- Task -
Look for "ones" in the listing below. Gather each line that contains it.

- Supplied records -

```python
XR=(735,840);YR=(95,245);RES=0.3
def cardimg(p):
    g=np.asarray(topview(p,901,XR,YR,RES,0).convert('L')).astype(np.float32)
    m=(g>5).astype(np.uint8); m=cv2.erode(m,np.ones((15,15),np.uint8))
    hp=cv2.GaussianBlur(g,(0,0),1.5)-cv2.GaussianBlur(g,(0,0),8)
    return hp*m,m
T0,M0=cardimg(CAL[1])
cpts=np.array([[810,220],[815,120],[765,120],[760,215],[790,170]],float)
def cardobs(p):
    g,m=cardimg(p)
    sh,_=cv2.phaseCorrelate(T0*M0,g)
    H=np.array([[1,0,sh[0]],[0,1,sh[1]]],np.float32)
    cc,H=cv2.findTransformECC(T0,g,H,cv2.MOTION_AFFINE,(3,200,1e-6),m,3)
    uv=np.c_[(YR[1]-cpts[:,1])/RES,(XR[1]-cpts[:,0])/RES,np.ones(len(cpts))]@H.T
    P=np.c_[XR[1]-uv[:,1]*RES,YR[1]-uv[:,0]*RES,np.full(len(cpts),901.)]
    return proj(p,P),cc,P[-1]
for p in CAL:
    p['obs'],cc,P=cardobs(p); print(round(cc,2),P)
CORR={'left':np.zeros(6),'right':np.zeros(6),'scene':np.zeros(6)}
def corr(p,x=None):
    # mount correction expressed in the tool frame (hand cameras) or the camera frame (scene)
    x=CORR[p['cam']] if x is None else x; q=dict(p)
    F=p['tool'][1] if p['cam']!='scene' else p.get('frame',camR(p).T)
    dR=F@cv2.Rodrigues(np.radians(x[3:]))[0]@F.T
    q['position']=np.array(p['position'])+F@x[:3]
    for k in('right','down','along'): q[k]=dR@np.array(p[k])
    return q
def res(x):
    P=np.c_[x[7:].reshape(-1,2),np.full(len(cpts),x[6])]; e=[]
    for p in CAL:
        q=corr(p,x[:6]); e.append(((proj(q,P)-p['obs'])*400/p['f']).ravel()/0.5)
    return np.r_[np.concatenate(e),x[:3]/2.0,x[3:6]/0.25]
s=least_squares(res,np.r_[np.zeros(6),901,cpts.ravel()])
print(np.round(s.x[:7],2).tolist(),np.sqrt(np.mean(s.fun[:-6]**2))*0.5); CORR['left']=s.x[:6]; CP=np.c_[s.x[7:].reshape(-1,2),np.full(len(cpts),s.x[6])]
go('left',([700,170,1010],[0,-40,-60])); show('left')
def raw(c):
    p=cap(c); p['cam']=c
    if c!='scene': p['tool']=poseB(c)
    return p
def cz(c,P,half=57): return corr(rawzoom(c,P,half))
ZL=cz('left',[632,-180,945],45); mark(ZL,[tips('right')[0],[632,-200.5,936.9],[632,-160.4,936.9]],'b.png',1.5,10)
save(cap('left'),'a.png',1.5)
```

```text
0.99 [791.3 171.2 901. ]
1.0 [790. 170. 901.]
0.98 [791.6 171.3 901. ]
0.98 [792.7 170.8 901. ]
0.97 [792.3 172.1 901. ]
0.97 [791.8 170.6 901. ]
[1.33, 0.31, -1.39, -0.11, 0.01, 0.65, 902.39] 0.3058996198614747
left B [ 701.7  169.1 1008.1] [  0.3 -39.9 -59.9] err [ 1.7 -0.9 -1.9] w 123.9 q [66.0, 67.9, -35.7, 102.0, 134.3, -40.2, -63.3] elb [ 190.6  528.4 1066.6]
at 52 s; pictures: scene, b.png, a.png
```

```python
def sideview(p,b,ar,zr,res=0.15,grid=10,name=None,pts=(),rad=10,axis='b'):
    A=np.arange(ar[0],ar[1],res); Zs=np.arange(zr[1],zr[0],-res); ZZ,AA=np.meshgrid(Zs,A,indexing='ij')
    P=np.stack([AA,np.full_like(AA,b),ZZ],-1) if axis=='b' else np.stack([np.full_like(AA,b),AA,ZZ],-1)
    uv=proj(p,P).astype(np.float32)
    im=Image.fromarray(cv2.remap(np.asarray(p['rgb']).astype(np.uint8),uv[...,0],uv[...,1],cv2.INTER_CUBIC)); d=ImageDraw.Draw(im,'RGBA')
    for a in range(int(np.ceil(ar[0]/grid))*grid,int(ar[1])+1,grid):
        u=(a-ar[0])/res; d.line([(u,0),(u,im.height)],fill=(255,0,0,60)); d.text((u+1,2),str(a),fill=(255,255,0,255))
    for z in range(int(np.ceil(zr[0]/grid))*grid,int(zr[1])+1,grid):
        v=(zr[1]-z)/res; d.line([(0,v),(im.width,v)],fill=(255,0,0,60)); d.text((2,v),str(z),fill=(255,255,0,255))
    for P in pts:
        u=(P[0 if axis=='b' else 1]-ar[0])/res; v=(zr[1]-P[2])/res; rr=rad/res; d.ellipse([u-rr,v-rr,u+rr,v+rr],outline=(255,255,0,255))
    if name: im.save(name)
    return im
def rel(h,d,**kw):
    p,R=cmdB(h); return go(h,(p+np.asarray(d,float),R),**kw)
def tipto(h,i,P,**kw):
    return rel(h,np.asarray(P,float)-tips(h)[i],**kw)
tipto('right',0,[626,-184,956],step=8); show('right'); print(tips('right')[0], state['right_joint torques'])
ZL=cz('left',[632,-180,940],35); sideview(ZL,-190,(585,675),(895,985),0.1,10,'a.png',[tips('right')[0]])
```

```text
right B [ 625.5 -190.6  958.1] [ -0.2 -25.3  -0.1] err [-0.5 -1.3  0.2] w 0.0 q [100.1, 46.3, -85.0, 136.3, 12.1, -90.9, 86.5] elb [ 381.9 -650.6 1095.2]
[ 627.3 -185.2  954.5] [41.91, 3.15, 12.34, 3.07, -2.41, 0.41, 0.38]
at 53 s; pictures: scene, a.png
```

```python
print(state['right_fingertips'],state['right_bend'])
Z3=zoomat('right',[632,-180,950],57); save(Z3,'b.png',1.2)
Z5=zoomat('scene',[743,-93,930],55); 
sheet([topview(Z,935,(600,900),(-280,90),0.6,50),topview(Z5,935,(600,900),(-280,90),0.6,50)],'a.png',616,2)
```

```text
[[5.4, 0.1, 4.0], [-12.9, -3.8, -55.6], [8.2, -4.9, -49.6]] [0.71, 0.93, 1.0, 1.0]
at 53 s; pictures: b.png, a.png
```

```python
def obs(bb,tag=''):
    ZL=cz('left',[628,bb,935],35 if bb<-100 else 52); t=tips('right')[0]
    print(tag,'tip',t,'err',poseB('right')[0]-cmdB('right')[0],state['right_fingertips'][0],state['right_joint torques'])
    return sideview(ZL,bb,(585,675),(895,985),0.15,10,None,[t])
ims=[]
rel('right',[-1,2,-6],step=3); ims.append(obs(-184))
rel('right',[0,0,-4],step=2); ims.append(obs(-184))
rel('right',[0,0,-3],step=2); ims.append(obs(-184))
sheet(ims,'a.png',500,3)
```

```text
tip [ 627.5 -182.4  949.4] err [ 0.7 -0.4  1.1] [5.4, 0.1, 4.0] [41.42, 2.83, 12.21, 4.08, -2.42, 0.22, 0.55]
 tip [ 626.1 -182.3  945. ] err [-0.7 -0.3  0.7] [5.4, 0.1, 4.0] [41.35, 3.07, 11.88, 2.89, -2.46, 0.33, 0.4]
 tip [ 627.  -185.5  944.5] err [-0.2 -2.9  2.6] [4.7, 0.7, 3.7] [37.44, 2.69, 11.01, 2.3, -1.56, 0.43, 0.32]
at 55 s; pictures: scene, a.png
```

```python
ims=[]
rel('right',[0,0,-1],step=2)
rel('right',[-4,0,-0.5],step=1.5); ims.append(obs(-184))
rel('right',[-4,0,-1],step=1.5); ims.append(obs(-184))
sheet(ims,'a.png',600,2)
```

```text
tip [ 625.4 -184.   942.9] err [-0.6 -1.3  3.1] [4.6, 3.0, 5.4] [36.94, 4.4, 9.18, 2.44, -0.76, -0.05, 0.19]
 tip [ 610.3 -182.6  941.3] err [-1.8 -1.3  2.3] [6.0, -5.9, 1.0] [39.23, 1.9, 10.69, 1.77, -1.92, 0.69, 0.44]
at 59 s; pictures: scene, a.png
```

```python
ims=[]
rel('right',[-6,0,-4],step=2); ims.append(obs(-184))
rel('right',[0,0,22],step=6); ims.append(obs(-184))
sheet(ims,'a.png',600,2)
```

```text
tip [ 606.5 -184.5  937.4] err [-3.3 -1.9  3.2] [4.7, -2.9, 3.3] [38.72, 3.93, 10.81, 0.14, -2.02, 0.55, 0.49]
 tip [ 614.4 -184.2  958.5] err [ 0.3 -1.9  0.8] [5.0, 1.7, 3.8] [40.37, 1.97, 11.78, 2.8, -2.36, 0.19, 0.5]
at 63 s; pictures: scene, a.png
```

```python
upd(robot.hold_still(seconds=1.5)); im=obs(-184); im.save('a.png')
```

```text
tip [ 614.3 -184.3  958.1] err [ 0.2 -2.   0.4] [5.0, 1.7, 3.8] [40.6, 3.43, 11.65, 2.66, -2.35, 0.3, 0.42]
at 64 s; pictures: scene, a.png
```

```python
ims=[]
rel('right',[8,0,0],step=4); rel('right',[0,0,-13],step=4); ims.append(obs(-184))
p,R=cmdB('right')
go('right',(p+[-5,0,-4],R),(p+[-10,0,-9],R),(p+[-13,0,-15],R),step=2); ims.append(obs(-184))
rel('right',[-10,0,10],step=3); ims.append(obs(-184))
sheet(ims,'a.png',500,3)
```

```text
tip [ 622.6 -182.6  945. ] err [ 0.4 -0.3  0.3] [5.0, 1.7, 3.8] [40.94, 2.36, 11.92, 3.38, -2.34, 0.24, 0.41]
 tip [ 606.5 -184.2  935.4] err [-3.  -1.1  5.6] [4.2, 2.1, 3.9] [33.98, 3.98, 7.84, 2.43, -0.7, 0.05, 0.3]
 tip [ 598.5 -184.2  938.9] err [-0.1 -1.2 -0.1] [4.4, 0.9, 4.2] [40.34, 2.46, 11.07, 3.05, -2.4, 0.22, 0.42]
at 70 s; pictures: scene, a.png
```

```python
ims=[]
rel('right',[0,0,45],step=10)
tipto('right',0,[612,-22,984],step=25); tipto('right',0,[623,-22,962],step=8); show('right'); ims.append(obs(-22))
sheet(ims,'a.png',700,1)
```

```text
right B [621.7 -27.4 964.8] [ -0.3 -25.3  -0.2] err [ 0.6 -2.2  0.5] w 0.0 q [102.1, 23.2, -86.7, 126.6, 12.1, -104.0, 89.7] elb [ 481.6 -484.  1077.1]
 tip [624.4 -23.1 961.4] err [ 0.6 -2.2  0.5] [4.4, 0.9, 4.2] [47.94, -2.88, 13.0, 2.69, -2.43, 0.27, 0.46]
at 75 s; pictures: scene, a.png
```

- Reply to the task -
    m=(g>5).astype(np.uint8); m=cv2.erode(m,np.ones((15,15),np.uint8))
    uv=np.c_[(YR[1]-cpts[:,1])/RES,(XR[1]-cpts[:,0])/RES,np.ones(len(cpts))]@H.T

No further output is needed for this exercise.